A group from UC Santa Cruz, led by oceanographer Margaret McManus, has fashioned acoustic devices similar to echolocation pings of dolphins, to track thin, moving carpets of larvae as they twist and turn through the sea for weeks and sometimes months.
She discovered that rockfish larvae are not dispersed equally through ocean waters around Monterey Bay, but rather cluster in bands like thick carpets -- from a few inches to a few feet thick -- that can stretch for miles.
“It’s important to understand where larvae are coming from and where they are going,” McManus said. “It’s all about identifying which areas of the coast should be protected for these species of rockfish.”
These findings, researchers said, underscore the local benefits of no-fishing marine reserves, such as those established around the Channel Islands, which are designed to allow brood-stocks of fish to recover so they can begin “seeding” surrounding areas with larvae and spillover fish.
“This is a message of hope,” said Warner, the UC Santa Barbara marine biologist. “If a fisherman gives up a local fishing spot, he may benefit by repopulating other areas he fishes. It won’t just get swept down the coast to help somebody else.”
California Department of Fish and Game officials are now working with scientists and fishermen to figure out where to establish a network of marine reserves along the state’s 1,100-mile coastline. In addition, officials within the National Oceanic & Atmospheric Administration are trying to figure out how far the reserves around the Channel Islands should be extended into federal waters, which begin three miles from shore.
Many fishermen oppose such reserves and question claims by scientists that the zone would ultimately help the fishing industry. Commercial fishermen say the no-fish areas hurt their livelihoods, while recreational fishermen say they infringe on their way of life.
Conrad C. Lautenbacher, Oceanic & Atmospheric’s administrator, said in an interview this week that he favors an “ecosystem approach” to managing fisheries and sees reserves as a valuable tool that can benefit fishermen, as well as those who want to conserve nature for its own sake.

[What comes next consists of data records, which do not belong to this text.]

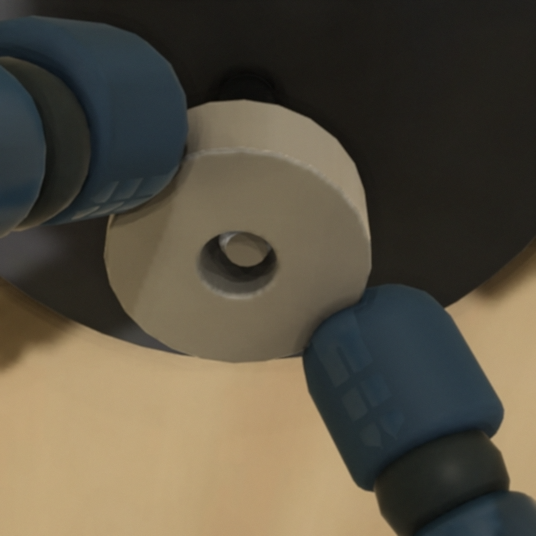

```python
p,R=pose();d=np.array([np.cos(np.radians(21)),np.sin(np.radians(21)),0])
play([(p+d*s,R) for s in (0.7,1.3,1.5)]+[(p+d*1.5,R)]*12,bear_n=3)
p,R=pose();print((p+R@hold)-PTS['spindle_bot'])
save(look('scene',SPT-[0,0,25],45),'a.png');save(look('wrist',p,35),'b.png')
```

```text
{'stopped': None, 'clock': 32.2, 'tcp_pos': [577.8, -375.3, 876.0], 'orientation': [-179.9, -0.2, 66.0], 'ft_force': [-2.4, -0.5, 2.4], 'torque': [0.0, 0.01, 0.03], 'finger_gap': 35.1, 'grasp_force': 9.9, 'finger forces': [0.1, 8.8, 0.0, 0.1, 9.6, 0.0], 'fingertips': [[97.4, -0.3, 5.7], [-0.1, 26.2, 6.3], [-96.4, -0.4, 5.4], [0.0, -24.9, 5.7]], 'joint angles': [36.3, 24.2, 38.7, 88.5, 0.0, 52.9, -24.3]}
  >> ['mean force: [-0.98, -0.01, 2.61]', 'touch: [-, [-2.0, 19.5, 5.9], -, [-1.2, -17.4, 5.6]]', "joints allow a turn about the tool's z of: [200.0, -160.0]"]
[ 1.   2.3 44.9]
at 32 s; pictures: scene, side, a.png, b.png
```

Lautenbacher said he was intrigued by the new discoveries, which he wants to incorporate into his agency’s coastal observing system. “It’s an excellent development and something we are very interested in,” Lautenbacher said. He said far too little research has been done on coastal waters because oceanographers tend to focus on the deep ocean.
The research unveiled Saturday was coordinated through the Partnership for Interdisciplinary Studies of Coastal Oceans, a collaboration of Stanford, UC Santa Barbara, UC Santa Cruz and Oregon State University that involves more than 100 scientists.
Many of these marine scientists have called for 20% of the world’s ocean area to be designated off limits to keep many types of fish from becoming extinct. Only about 1% of the ocean area is closed to fishing. Some scientists blame the relatively small size of the closed areas for collapse of many fisheries.
“There is emerging concern about the ocean,” said Jane Lubchenco, a marine ecologist at Oregon State University. “There will be increasing calls for doing a better job managing our oceans.”